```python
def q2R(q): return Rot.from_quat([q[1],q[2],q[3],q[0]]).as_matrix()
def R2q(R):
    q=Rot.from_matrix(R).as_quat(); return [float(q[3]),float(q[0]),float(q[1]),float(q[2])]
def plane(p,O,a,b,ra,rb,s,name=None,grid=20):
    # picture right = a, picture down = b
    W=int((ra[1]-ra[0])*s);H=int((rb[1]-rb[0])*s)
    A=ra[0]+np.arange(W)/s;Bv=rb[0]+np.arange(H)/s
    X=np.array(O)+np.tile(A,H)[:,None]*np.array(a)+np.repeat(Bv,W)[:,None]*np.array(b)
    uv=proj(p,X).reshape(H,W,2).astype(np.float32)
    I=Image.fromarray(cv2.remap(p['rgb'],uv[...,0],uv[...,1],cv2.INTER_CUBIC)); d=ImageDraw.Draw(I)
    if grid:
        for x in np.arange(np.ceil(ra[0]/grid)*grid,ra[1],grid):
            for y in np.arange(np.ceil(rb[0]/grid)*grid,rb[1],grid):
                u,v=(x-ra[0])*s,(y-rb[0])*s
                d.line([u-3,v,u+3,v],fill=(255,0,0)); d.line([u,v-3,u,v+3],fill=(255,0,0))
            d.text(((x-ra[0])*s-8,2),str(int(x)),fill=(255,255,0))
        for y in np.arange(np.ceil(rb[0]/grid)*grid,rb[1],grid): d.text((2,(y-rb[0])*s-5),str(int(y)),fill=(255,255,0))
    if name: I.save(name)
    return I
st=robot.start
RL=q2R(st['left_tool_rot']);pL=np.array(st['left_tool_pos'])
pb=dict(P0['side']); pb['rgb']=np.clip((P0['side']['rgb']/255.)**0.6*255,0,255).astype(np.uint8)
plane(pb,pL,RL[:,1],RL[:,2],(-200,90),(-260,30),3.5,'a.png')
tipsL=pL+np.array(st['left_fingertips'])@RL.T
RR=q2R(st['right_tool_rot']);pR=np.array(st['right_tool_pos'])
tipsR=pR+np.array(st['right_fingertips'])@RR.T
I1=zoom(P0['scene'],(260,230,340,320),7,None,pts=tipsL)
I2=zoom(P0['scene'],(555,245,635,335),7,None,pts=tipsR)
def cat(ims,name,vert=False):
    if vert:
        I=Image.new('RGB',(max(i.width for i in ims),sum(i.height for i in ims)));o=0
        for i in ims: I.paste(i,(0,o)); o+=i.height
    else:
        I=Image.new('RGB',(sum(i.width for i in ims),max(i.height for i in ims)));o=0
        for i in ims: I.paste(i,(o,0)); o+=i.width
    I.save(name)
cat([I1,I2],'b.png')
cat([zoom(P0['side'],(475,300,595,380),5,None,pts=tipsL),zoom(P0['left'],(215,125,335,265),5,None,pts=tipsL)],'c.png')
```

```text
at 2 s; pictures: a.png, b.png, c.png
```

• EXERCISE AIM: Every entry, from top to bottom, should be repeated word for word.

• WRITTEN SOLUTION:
```python
def q2R(q): return Rot.from_quat([q[1],q[2],q[3],q[0]]).as_matrix()
def R2q(R):
    q=Rot.from_matrix(R).as_quat(); return [float(q[3]),float(q[0]),float(q[1]),float(q[2])]
def plane(p,O,a,b,ra,rb,s,name=None,grid=20):
    # picture right = a, picture down = b
    W=int((ra[1]-ra[0])*s);H=int((rb[1]-rb[0])*s)
    A=ra[0]+np.arange(W)/s;Bv=rb[0]+np.arange(H)/s
    X=np.array(O)+np.tile(A,H)[:,None]*np.array(a)+np.repeat(Bv,W)[:,None]*np.array(b)
    uv=proj(p,X).reshape(H,W,2).astype(np.float32)
    I=Image.fromarray(cv2.remap(p['rgb'],uv[...,0],uv[...,1],cv2.INTER_CUBIC)); d=ImageDraw.Draw(I)
    if grid:
        for x in np.arange(np.ceil(ra[0]/grid)*grid,ra[1],grid):
            for y in np.arange(np.ceil(rb[0]/grid)*grid,rb[1],grid):
                u,v=(x-ra[0])*s,(y-rb[0])*s
                d.line([u-3,v,u+3,v],fill=(255,0,0)); d.line([u,v-3,u,v+3],fill=(255,0,0))
            d.text(((x-ra[0])*s-8,2),str(int(x)),fill=(255,255,0))
        for y in np.arange(np.ceil(rb[0]/grid)*grid,rb[1],grid): d.text((2,(y-rb[0])*s-5),str(int(y)),fill=(255,255,0))
    if name: I.save(name)
    return I
st=robot.start
RL=q2R(st['left_tool_rot']);pL=np.array(st['left_tool_pos'])
pb=dict(P0['side']); pb['rgb']=np.clip((P0['side']['rgb']/255.)**0.6*255,0,255).astype(np.uint8)
plane(pb,pL,RL[:,1],RL[:,2],(-200,90),(-260,30),3.5,'a.png')
tipsL=pL+np.array(st['left_fingertips'])@RL.T
RR=q2R(st['right_tool_rot']);pR=np.array(st['right_tool_pos'])
tipsR=pR+np.array(st['right_fingertips'])@RR.T
I1=zoom(P0['scene'],(260,230,340,320),7,None,pts=tipsL)
I2=zoom(P0['scene'],(555,245,635,335),7,None,pts=tipsR)
def cat(ims,name,vert=False):
    if vert:
        I=Image.new('RGB',(max(i.width for i in ims),sum(i.height for i in ims)));o=0
        for i in ims: I.paste(i,(0,o)); o+=i.height
    else:
        I=Image.new('RGB',(sum(i.width for i in ims),max(i.height for i in ims)));o=0
        for i in ims: I.paste(i,(o,0)); o+=i.width
    I.save(name)
cat([I1,I2],'b.png')
cat([zoom(P0['side'],(475,300,595,380),5,None,pts=tipsL),zoom(P0['left'],(215,125,335,265),5,None,pts=tipsL)],'c.png')
```

```text
at 2 s; pictures: a.png, b.png, c.png
```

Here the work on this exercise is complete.